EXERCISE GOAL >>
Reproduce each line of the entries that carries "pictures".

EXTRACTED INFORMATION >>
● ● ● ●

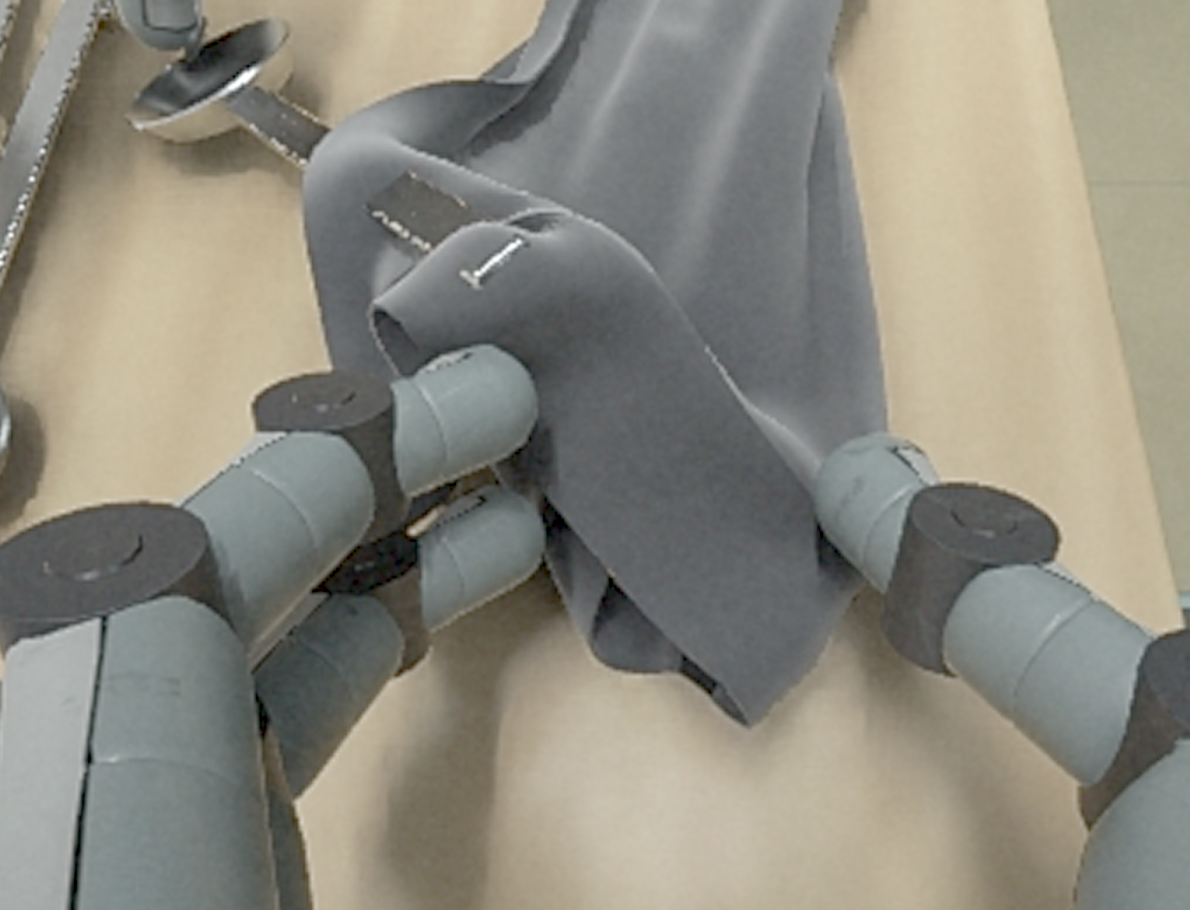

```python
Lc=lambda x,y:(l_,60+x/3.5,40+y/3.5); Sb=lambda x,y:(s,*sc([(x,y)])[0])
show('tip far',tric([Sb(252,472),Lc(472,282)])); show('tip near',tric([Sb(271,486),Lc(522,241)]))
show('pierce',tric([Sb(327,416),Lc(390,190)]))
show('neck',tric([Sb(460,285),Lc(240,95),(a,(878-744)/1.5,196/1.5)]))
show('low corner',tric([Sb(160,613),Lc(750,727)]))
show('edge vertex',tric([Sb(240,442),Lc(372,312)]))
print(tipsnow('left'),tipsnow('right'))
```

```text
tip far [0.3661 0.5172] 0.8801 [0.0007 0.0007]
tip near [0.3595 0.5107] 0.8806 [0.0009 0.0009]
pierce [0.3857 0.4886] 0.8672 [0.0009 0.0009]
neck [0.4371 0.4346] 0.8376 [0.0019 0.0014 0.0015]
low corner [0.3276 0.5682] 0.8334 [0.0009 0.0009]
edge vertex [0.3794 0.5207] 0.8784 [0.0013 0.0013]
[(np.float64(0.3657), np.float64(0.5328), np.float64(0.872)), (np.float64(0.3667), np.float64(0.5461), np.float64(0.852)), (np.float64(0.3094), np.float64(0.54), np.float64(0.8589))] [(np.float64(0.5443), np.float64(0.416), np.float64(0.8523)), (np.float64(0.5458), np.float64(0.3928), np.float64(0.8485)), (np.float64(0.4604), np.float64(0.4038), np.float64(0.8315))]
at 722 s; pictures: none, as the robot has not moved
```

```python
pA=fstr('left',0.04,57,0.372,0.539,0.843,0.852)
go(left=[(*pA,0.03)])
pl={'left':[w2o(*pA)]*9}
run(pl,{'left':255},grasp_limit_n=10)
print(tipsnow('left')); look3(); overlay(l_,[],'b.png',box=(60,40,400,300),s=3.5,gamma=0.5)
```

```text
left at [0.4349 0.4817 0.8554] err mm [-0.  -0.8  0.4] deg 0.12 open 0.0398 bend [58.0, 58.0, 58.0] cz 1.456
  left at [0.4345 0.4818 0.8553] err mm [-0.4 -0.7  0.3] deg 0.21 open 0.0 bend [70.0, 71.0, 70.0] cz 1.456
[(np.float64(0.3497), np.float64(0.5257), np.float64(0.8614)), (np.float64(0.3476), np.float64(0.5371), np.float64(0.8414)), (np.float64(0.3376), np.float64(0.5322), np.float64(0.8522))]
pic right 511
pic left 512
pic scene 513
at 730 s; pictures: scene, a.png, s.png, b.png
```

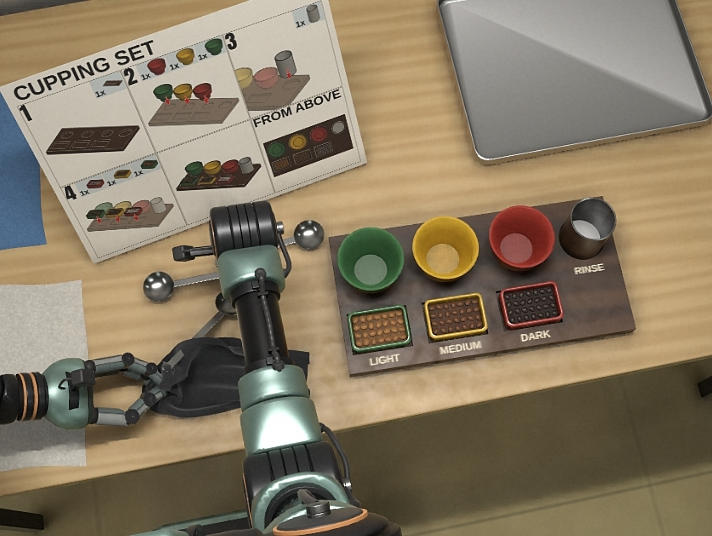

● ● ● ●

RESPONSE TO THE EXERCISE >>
at 722 s; pictures: none, as the robot has not moved
at 730 s; pictures: scene, a.png, s.png, b.png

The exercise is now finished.